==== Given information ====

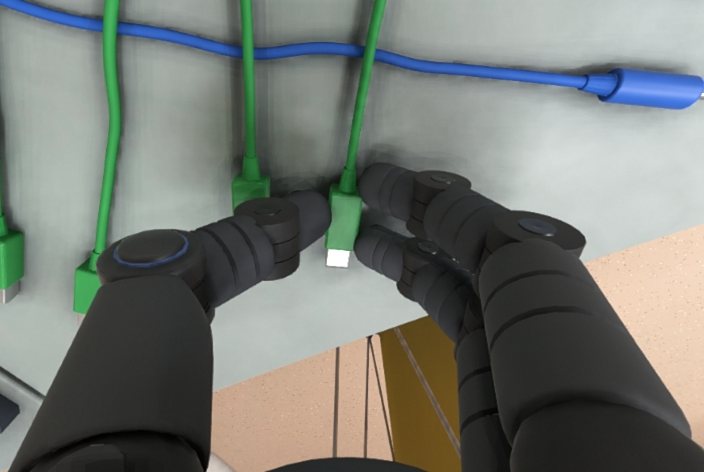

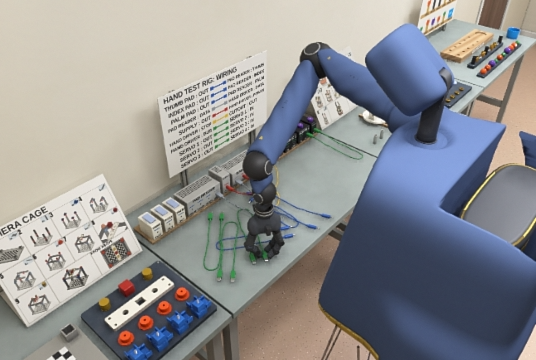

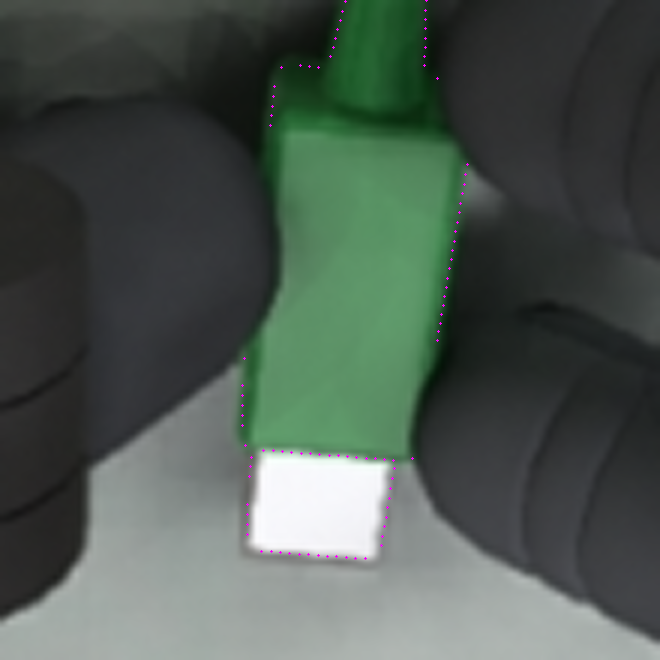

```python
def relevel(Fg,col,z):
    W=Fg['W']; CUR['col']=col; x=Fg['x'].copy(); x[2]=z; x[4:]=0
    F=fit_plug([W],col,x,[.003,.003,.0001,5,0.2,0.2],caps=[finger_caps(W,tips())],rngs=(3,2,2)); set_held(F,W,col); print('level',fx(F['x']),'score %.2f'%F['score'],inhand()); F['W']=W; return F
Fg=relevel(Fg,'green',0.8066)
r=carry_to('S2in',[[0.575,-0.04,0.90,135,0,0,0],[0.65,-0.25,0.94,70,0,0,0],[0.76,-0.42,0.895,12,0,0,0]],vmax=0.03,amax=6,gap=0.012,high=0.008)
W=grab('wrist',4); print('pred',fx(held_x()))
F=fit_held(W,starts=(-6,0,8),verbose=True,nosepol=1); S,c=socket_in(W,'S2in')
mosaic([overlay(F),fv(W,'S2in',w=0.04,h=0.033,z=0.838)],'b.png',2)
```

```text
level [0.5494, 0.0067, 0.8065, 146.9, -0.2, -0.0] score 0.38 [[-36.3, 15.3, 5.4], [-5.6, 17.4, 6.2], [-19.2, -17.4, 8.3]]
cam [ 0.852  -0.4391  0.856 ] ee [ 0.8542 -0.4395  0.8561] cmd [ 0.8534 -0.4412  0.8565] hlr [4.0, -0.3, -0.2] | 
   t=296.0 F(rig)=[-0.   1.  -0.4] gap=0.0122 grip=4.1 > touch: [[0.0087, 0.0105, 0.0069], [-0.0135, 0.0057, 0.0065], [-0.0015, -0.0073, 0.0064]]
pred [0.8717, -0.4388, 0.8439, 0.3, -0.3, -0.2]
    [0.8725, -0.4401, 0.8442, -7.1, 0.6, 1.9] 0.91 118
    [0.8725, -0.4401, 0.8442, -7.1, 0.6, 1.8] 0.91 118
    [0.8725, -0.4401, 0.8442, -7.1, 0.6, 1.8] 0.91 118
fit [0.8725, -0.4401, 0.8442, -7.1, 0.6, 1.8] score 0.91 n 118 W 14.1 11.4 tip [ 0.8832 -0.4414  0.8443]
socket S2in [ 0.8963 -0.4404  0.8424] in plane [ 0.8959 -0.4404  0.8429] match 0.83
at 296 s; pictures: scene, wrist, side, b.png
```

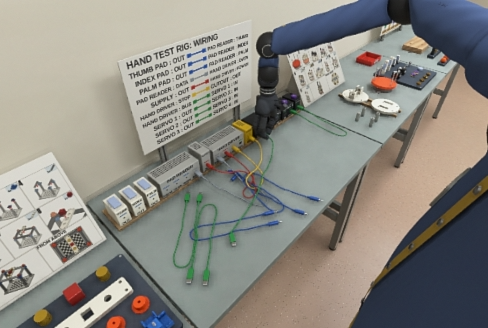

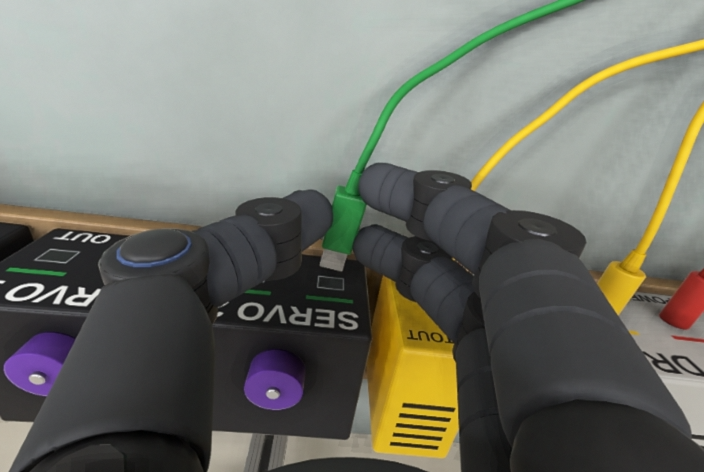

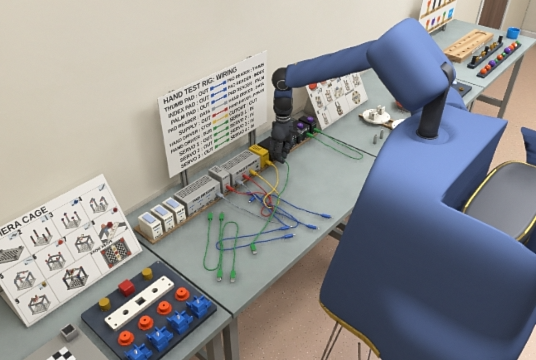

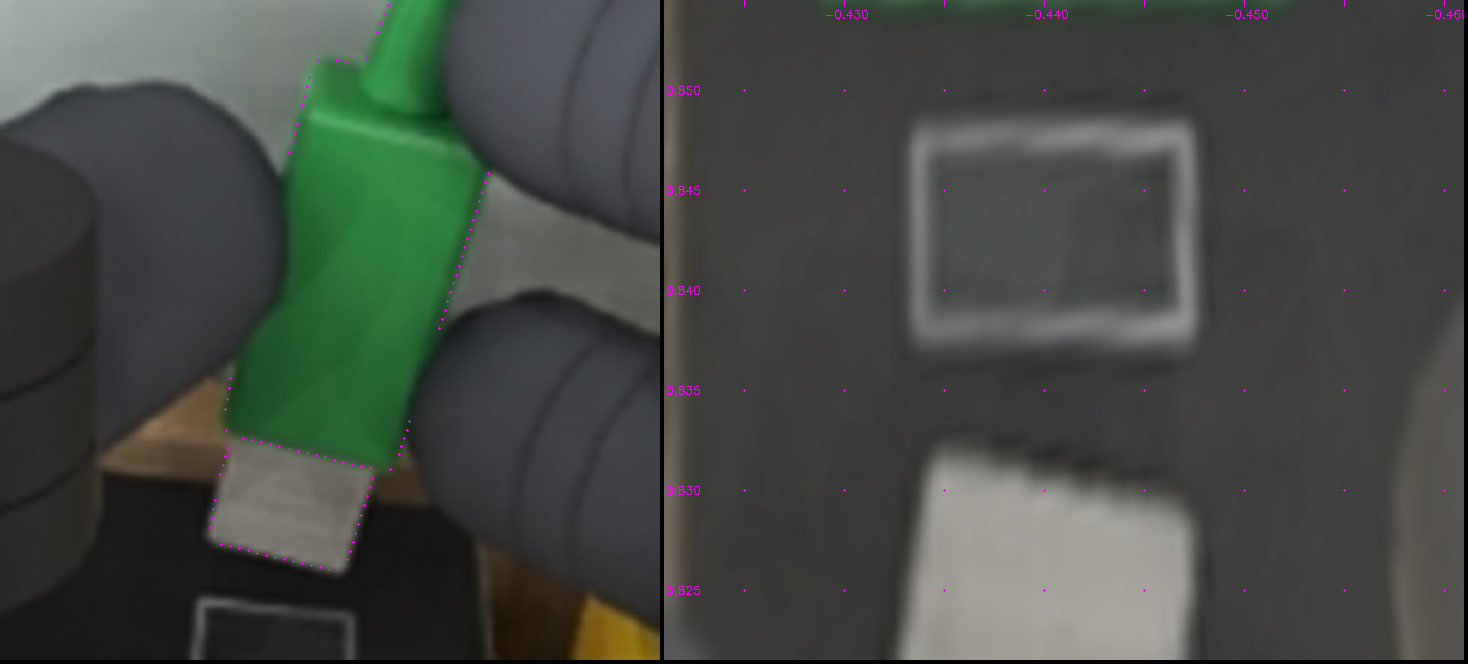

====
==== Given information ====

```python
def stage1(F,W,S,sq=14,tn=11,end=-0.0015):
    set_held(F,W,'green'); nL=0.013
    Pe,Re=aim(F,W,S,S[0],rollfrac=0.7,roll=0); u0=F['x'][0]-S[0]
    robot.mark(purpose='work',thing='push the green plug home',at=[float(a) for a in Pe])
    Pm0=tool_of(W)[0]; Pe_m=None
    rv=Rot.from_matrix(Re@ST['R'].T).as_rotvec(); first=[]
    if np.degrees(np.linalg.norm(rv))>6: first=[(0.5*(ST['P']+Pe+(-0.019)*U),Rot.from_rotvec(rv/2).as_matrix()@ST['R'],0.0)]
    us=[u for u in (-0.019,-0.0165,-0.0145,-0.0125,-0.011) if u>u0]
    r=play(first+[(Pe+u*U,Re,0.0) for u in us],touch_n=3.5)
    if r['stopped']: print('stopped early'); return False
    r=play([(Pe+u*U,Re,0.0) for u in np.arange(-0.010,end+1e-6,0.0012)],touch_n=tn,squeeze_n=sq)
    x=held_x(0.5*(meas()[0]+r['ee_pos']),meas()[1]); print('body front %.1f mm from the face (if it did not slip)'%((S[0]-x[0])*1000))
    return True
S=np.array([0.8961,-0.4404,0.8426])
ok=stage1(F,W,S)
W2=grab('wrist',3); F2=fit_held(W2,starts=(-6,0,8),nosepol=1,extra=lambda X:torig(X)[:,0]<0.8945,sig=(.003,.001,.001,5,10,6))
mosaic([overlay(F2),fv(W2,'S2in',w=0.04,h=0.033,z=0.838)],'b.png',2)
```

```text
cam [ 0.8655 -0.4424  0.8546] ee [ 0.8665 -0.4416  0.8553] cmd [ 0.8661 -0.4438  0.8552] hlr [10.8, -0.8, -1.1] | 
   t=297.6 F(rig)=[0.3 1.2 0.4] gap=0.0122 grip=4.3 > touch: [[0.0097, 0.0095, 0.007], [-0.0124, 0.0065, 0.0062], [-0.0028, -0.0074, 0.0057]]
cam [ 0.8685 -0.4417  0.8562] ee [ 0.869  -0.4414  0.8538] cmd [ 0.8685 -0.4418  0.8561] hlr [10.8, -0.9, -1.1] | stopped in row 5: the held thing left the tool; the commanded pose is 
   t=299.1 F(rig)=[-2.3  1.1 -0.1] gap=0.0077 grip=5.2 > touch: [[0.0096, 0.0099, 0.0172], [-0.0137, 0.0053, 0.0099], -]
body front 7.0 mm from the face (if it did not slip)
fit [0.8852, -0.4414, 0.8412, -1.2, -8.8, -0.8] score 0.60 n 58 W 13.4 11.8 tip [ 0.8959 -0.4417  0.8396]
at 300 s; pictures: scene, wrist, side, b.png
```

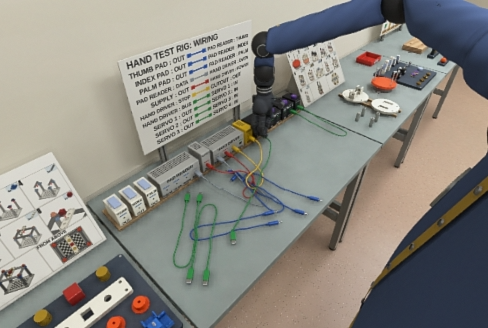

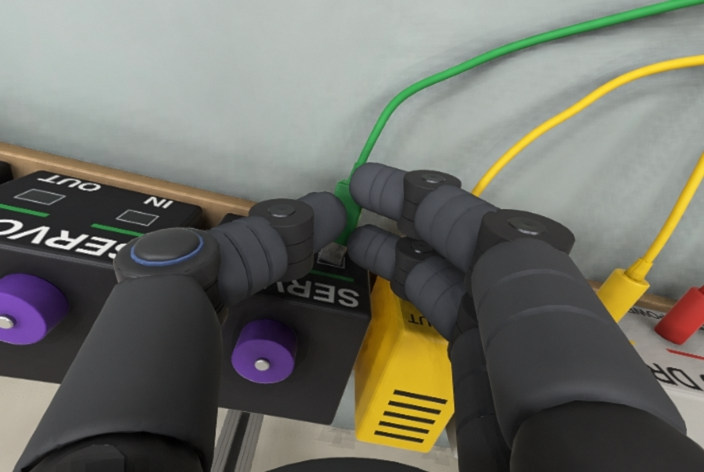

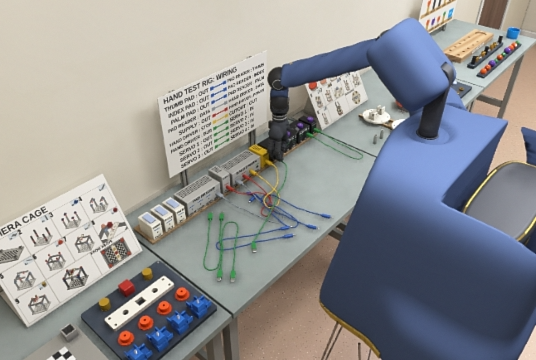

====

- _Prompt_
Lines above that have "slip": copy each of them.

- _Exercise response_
    x=held_x(0.5*(meas()[0]+r['ee_pos']),meas()[1]); print('body front %.1f mm from the face (if it did not slip)'%((S[0]-x[0])*1000))
body front 7.0 mm from the face (if it did not slip)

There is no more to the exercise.